Brutal violence in northern Nigeria forces thousands into Niger
This is a summary of what was said by UNHCR spokesperson Babar Baloch – to whom quoted text may be attributed – at today's press briefing at the Palais des Nations in Geneva.
More than 40,000 people have now been forced to cross from northwest Nigeria into Niger as a result of an upsurge in violent attacks on civilians over the last ten months.
The escalating violence in the Nigerian states of Sokoto, Zamfara and Katsina – violence by groups other than Boko Haram – has led to a new humanitarian emergency in Niger’s border regions. Nigerian refugees continue to arrive in more than 50 villages in the departments of Guidan Roumji, Guidan Sori and Tibiri. On September 11 alone, more than 2,500 people fled when civilians were targeted by armed groups on the Nigerian side. As the security situation continues to deteriorate in Sokoto State, we are expecting more refugees to arrive in Niger.
People are seeking safety from indiscriminate attacks unleashed by organized armed groups on men, women and children alike. There have been frequent reports of kidnappings, torture, extortion, murder, sexual violence and destruction of houses and property.
UNHCR, the UN Refugee Agency, is working with local authorities and its humanitarian partners to assist refugees, many of whom are arriving traumatized and with few belongings.
Fleeing villagers report the attackers to be well-equipped and well organized, and that some refugees have been chased over the border into Niger. Some village chiefs in Niger are also reported to have been targeted and killed by the armed groups.

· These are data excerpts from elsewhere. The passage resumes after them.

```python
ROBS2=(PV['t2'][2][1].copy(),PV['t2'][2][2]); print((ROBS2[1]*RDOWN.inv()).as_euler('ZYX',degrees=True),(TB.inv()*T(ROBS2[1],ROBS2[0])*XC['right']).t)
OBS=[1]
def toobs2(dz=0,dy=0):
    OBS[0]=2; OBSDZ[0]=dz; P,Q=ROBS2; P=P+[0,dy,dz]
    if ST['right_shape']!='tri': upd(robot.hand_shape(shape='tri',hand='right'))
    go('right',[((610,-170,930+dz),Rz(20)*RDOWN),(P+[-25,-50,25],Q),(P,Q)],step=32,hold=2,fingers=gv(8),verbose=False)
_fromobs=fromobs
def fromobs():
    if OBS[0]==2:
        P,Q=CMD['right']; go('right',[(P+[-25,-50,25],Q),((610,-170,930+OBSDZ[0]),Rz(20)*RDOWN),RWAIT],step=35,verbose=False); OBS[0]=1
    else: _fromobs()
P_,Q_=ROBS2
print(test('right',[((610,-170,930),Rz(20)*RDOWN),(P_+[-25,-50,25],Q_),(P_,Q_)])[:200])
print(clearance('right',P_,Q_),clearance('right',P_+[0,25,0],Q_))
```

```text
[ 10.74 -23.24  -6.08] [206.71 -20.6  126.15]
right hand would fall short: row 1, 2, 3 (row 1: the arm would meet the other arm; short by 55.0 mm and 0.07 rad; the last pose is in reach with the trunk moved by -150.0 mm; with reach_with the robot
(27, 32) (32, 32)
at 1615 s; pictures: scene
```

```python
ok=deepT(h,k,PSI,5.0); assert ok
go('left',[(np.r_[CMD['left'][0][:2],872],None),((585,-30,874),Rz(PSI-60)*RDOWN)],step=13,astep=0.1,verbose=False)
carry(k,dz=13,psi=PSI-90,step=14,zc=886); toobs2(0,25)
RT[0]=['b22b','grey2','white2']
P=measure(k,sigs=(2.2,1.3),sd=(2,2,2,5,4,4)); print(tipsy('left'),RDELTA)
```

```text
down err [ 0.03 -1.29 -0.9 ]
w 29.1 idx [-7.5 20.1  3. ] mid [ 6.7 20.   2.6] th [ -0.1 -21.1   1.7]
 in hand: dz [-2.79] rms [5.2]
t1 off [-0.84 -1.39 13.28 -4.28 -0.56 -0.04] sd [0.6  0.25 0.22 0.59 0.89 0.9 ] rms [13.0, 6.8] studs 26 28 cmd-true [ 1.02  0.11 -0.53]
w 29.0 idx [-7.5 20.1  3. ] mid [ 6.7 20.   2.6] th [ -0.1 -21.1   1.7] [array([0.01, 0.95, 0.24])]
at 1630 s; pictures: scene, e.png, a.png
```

Refugees, many of them women and children, are arriving with gruesome details of extreme violence. A 14-year-old refugee told UNHCR staff that attackers killed more than 50 people in her village, including her family members. Her father and two young sisters, aged three and four, were shot dead, while her five year-old brother was killed with a machete. Attackers stole all her family’s belongings.
The attackers, who take some people hostage, let others go free to warn the rest of the community of the consequences if they do not pay ransoms and if they do not flee their homes.
UNHCR is rushing assistance to the area and registering the new arrivals with six mobile units in the border regions. We have opened a new field office and deployed emergency staff and resources to respond to the humanitarian needs. A 747 cargo plane carrying 98 metric tonnes of relief items from UNHCR, landed in Niamey on Monday (September 23). Items were being distributed to the refugees and host communities welcoming them into their villages.
Most refugees are in villages close to the border which are prone to incursions from armed groups. UNHCR is working with local authorities to relocate refugees to ten villages identified as being in safer locations.
But more resources are urgently needed to support refugees and their hosts. An inter-agency refugee response plan launched this week seeks US$ 35.5 million until the end of this year. So far we have 6 per cent of the required funding.